Fokus auf Anwendung des Rechts
Das voraussichtlich im Juli 2026 startende Projekt soll Forschungslücken schliessen: So taten sich bisherige Studien oft schwer damit, zu zeigen, wie Gesetze und die Politik in der Praxis wirken – und welche Machtverhältnisse sie fortschreiben oder welche Auswirkungen sie auf das Alltagsleben haben. Die Verknüpfung rechtssoziologischer, kriminologischer und ethnografischer Ansätze schafft eine solide empirische Grundlage, um «Law in Action» zu untersuchen und Sicherheitspraktiken aus der Perspektive der Betroffenen zu analysieren. Ajil: «Es geht mir darum, Erkenntnisse zu gewinnen, die nicht nur die wissenschaftliche Debatte voranbringen, sondern auch zu gerechteren und nachhaltigeren Antiterrormassnahmen in Europa und darüber hinaus beitragen.»
Sein Projekt wird an der Fakultät für Verhaltenswissenschaften und Psychologie angesiedelt sein. «An der noch jungen und dynamischen Fakultät finde ich das ideale Umfeld, um diese anspruchsvolle Studie durchzuführen.» Die dortigen Wissenschaftlerinnen und Wissenschaftler, so Ajil, seien erfahren im Umgang mit hochsensiblen Themen und Personengruppen. «Zudem stärkt die Anbindung an diese Fakultät mein interdisziplinäres akademisches Profil.» Ebenfalls besteht ein Konnex zum Zug Institute for Blockchain Research (ZIBR), einem der sechs Institute der Universität Luzern mit externer Trägerschaft, das sich derzeit noch im Aufbau befindet. Momentan ist Ahmed Ajil als Postdoc-Forscher in einem Nationalfonds-Projekt am Religionswissenschaftlichen Seminar tätig, in dem die Veränderung von individueller und gruppenbezogener Religiosität von Flüchtlingen ländervergleichend untersucht wird (frühere Newsmeldung).

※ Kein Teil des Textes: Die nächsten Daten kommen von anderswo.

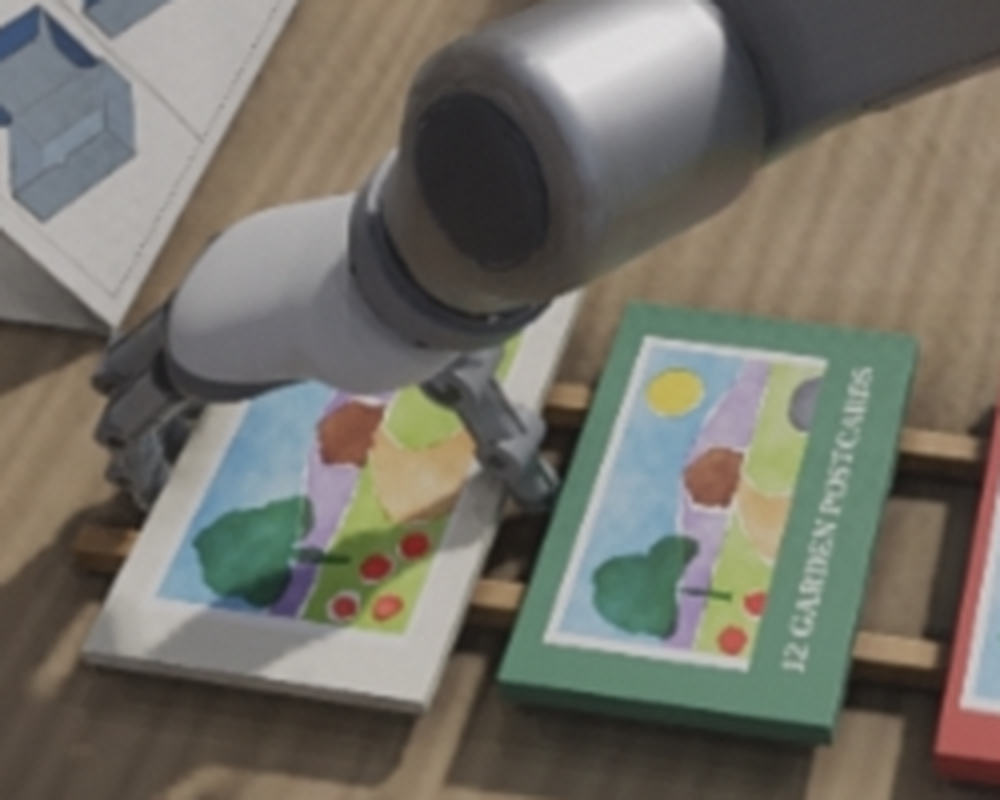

Zweite Zusprache für Luzern
ERC Starting Grants richten sich an herausragende Nachwuchsforschende, die eine vielversprechende wissenschaftliche Laufbahn und ein exzellentes Forschungsvorhaben vorweisen können. Es handelt sich um den zweiten bis jetzt an der Universität Luzern eingeworbenen ERC-Grant – so war es der damaligen Lehr- und Forschungsbeauftragten und heutigen ordentlichen Professorin Mira Burri im Jahr 2020 gelungen, für ihre rechtswissenschaftliche Forschung einen «ERC Consolidator Grant», der sich an Forschende auf einer höheren Erfahrungsstufe richtet, einzuwerben. Unterstützt werden Forschende bei der Antragstellung an das European Research Council und andere Förderinstitutionen durch das Grants Office.